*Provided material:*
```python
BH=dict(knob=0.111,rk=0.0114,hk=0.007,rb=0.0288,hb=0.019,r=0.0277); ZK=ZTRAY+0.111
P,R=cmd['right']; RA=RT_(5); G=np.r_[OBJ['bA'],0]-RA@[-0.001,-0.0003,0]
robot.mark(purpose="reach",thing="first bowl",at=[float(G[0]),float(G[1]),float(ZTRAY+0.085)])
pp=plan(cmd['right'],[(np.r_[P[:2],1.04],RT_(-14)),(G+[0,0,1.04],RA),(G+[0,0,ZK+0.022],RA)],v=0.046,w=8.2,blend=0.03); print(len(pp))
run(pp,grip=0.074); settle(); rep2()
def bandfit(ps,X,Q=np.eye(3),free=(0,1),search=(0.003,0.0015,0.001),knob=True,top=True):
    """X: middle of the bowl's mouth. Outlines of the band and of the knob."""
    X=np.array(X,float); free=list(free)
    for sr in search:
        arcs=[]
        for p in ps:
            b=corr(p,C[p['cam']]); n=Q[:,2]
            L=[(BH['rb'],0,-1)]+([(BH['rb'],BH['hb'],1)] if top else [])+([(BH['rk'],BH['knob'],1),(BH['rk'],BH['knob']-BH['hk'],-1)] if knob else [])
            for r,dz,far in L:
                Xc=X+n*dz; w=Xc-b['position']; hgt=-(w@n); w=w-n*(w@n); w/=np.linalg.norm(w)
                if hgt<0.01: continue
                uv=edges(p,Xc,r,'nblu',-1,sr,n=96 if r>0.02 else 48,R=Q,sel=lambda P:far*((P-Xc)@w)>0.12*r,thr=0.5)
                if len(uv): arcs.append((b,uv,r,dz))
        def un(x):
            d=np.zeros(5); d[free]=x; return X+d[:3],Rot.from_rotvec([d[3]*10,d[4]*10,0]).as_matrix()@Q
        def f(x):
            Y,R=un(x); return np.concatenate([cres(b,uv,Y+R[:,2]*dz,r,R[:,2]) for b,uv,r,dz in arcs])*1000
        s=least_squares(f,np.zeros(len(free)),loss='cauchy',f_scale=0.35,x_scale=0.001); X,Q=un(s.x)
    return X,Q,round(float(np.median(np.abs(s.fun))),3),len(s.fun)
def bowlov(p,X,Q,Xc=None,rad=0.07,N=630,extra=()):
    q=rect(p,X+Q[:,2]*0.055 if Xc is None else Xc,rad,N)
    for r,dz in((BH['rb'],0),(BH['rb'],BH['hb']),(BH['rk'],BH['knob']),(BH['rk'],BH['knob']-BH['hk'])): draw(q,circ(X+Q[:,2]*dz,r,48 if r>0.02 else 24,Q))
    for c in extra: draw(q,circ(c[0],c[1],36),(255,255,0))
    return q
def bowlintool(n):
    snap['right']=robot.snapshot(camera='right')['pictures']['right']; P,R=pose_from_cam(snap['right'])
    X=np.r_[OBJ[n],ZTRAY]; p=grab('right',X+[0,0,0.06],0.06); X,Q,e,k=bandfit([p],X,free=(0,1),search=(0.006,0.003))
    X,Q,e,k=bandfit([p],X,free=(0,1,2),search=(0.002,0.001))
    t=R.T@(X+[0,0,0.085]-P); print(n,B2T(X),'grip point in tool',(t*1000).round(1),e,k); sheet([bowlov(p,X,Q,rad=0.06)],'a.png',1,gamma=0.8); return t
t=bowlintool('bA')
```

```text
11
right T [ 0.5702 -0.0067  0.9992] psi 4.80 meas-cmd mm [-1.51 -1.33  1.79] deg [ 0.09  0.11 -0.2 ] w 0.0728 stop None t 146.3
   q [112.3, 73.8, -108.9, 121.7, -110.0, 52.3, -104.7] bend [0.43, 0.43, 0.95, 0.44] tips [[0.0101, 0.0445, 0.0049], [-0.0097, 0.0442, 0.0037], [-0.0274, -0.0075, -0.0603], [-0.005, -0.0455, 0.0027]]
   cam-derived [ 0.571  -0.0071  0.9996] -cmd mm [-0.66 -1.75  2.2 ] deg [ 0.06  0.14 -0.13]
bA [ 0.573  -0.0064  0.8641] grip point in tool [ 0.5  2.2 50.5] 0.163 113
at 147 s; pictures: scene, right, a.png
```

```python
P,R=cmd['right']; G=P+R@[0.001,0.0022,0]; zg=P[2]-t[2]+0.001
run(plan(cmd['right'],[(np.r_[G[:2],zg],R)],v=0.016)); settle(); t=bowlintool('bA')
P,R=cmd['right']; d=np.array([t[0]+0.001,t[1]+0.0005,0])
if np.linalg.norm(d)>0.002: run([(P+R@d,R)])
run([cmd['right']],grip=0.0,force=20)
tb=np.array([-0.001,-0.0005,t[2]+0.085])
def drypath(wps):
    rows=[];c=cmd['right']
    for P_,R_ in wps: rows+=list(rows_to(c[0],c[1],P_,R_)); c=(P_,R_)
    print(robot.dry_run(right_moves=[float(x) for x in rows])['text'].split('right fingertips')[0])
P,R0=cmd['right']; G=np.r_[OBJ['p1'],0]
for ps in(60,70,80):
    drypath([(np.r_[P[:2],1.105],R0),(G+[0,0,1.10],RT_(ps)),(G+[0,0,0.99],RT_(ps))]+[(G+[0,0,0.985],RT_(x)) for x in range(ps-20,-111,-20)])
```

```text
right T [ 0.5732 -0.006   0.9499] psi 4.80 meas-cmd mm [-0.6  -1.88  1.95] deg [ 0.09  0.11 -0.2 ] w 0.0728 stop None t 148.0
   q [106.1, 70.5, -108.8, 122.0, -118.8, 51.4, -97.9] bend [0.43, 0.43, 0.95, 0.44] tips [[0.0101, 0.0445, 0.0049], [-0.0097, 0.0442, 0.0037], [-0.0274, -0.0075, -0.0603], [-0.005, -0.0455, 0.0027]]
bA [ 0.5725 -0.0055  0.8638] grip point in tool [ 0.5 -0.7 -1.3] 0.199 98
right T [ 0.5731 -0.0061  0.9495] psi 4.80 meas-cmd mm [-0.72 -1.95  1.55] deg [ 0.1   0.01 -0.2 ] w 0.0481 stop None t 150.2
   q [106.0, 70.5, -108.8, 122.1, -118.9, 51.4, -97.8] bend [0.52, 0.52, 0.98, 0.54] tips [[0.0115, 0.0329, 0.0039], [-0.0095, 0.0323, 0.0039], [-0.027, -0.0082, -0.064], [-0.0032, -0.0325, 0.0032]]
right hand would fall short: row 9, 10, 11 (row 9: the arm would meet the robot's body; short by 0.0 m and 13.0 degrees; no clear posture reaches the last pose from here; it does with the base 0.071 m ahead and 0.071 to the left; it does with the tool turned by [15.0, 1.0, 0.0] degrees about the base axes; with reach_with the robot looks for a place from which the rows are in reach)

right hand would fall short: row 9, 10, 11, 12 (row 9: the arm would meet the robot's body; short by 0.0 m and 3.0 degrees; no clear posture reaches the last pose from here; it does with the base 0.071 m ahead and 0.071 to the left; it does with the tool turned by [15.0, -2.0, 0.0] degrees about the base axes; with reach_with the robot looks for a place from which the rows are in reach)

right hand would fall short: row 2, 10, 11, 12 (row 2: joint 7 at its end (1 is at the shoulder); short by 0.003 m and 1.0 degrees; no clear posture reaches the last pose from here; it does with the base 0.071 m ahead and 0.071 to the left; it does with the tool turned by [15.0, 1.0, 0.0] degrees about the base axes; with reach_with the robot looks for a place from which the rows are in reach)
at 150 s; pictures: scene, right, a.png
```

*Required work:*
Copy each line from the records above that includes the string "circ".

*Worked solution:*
    for r,dz in((BH['rb'],0),(BH['rb'],BH['hb']),(BH['rk'],BH['knob']),(BH['rk'],BH['knob']-BH['hk'])): draw(q,circ(X+Q[:,2]*dz,r,48 if r>0.02 else 24,Q))
    for c in extra: draw(q,circ(c[0],c[1],36),(255,255,0))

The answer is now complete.